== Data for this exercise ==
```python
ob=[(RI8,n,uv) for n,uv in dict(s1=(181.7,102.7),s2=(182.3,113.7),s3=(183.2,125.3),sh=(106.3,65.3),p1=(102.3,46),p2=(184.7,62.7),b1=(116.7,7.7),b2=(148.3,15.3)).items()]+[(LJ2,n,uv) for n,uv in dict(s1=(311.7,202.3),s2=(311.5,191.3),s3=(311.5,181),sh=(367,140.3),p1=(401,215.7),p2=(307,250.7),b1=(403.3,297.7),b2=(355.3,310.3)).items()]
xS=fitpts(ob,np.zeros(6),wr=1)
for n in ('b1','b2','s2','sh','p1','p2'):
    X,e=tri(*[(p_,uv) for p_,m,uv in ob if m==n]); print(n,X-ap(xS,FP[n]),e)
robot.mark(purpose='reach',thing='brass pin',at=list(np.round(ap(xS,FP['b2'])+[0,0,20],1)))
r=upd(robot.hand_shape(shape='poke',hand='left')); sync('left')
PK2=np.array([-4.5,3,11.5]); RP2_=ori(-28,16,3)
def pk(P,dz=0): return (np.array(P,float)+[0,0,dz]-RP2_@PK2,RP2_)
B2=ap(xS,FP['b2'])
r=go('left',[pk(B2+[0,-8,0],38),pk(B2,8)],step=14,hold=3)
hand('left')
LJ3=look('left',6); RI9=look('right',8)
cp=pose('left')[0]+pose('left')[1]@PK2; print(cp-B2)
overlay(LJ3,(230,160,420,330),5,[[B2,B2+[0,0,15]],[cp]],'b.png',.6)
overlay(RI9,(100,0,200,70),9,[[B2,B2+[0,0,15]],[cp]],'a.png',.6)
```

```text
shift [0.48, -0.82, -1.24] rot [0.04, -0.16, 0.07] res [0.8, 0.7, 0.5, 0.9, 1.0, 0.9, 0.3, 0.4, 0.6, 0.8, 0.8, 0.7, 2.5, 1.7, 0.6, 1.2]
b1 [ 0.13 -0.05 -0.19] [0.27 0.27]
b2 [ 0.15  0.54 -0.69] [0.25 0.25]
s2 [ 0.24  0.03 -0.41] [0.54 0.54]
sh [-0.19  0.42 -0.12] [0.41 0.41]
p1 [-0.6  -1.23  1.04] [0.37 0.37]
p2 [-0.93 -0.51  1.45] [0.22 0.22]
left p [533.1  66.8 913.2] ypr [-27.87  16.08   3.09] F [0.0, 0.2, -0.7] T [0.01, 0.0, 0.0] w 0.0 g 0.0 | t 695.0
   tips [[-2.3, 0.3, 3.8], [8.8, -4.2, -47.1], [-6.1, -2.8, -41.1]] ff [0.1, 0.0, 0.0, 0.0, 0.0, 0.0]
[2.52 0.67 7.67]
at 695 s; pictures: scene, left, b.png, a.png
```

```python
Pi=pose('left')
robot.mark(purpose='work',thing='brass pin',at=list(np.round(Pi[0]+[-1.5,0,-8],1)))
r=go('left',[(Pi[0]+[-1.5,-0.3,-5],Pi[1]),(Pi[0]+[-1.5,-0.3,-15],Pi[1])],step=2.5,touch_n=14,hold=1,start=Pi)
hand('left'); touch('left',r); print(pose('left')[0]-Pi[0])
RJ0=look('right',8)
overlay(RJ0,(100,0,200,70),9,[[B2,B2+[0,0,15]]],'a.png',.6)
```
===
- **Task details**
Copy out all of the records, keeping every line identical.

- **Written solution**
```python
ob=[(RI8,n,uv) for n,uv in dict(s1=(181.7,102.7),s2=(182.3,113.7),s3=(183.2,125.3),sh=(106.3,65.3),p1=(102.3,46),p2=(184.7,62.7),b1=(116.7,7.7),b2=(148.3,15.3)).items()]+[(LJ2,n,uv) for n,uv in dict(s1=(311.7,202.3),s2=(311.5,191.3),s3=(311.5,181),sh=(367,140.3),p1=(401,215.7),p2=(307,250.7),b1=(403.3,297.7),b2=(355.3,310.3)).items()]
xS=fitpts(ob,np.zeros(6),wr=1)
for n in ('b1','b2','s2','sh','p1','p2'):
    X,e=tri(*[(p_,uv) for p_,m,uv in ob if m==n]); print(n,X-ap(xS,FP[n]),e)
robot.mark(purpose='reach',thing='brass pin',at=list(np.round(ap(xS,FP['b2'])+[0,0,20],1)))
r=upd(robot.hand_shape(shape='poke',hand='left')); sync('left')
PK2=np.array([-4.5,3,11.5]); RP2_=ori(-28,16,3)
def pk(P,dz=0): return (np.array(P,float)+[0,0,dz]-RP2_@PK2,RP2_)
B2=ap(xS,FP['b2'])
r=go('left',[pk(B2+[0,-8,0],38),pk(B2,8)],step=14,hold=3)
hand('left')
LJ3=look('left',6); RI9=look('right',8)
cp=pose('left')[0]+pose('left')[1]@PK2; print(cp-B2)
overlay(LJ3,(230,160,420,330),5,[[B2,B2+[0,0,15]],[cp]],'b.png',.6)
overlay(RI9,(100,0,200,70),9,[[B2,B2+[0,0,15]],[cp]],'a.png',.6)
```

```text
shift [0.48, -0.82, -1.24] rot [0.04, -0.16, 0.07] res [0.8, 0.7, 0.5, 0.9, 1.0, 0.9, 0.3, 0.4, 0.6, 0.8, 0.8, 0.7, 2.5, 1.7, 0.6, 1.2]
b1 [ 0.13 -0.05 -0.19] [0.27 0.27]
b2 [ 0.15  0.54 -0.69] [0.25 0.25]
s2 [ 0.24  0.03 -0.41] [0.54 0.54]
sh [-0.19  0.42 -0.12] [0.41 0.41]
p1 [-0.6  -1.23  1.04] [0.37 0.37]
p2 [-0.93 -0.51  1.45] [0.22 0.22]
left p [533.1  66.8 913.2] ypr [-27.87  16.08   3.09] F [0.0, 0.2, -0.7] T [0.01, 0.0, 0.0] w 0.0 g 0.0 | t 695.0
   tips [[-2.3, 0.3, 3.8], [8.8, -4.2, -47.1], [-6.1, -2.8, -41.1]] ff [0.1, 0.0, 0.0, 0.0, 0.0, 0.0]
[2.52 0.67 7.67]
at 695 s; pictures: scene, left, b.png, a.png
```

```python
Pi=pose('left')
robot.mark(purpose='work',thing='brass pin',at=list(np.round(Pi[0]+[-1.5,0,-8],1)))
r=go('left',[(Pi[0]+[-1.5,-0.3,-5],Pi[1]),(Pi[0]+[-1.5,-0.3,-15],Pi[1])],step=2.5,touch_n=14,hold=1,start=Pi)
hand('left'); touch('left',r); print(pose('left')[0]-Pi[0])
RJ0=look('right',8)
overlay(RJ0,(100,0,200,70),9,[[B2,B2+[0,0,15]]],'a.png',.6)
```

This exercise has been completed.